Shattered Traditions, Fleeting Calm: Gaza's Ramadan of Grief
Author:AI News Curator
Published:February 18, 2026
Reading time3 min read
Views:4
Ramadan begins in Gaza under a fragile ceasefire, with families observing the holy month in tents and ruins, haunted by famine, loss, and the specter of a renewed war.
The call to prayer echoes across central Gaza, not from the minaret of a grand mosque, but through the rust-colored dust of the Bureij refugee camp. It weaves between tents patched with plastic sheets and walls scarred by shrapnel. Here, 52-year-old Maisoon al-Barbarawi—Umm Mohammed to her neighbors—hangs a small, battered Ramadan lantern from the worn ceiling of her family's tent. The simple decoration is an act of defiant hope. "We brought you decorations and a small lantern," she tells her nine-year-old son, Hasan, her smile strained with an exhaustion that has become a permanent resident.

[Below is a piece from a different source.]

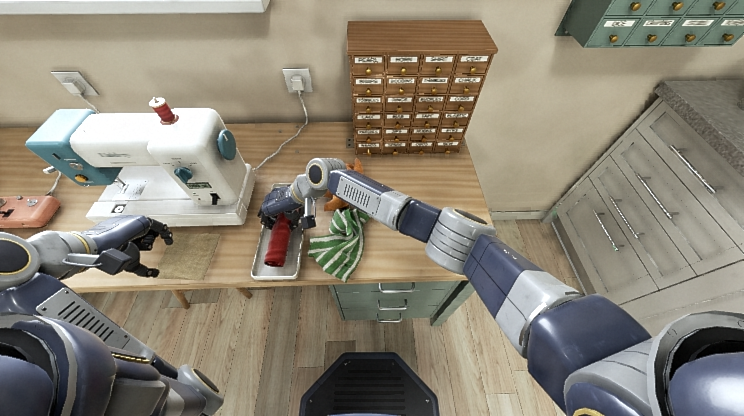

*Maisoon al-Barbarawi's attempt to create a semblance of normalcy for her children in their tent in central Gaza. [Source: Al Jazeera]*
This is **Ramadan 2024 in Gaza**: a holy month of fasting and faith observed under the crushing weight of a five-month war and the **fragile silence of a six-week ceasefire**. The truce, brokered in Cairo with U.S., Qatari, and Egyptian mediation, has stopped the bombs but not the suffering. For the 1.7 million displaced Gazans—**roughly 75% of the population**—the ceasefire is not peace. It is a temporary, breathless pause, a moment to count the dead, dig through rubble for belongings, and scan a near-empty market for something, *anything*, to break the day's fast.
"My means are limited, but what matters is that the children feel happy," Maisoon says, her words a whisper against the roar of recent memory. The UN warns that **famine is 'almost inevitable'** without a massive, sustained influx of aid. In the camps, the price of a single egg can eclipse a day's wages. The traditional iftar feast of dates, soup, and spiced meats is a distant dream, replaced by handouts of canned beans and the dreaded 'mud bread,' made from animal feed. The spiritual reflection of Ramadan has been supplanted by a primal struggle for survival.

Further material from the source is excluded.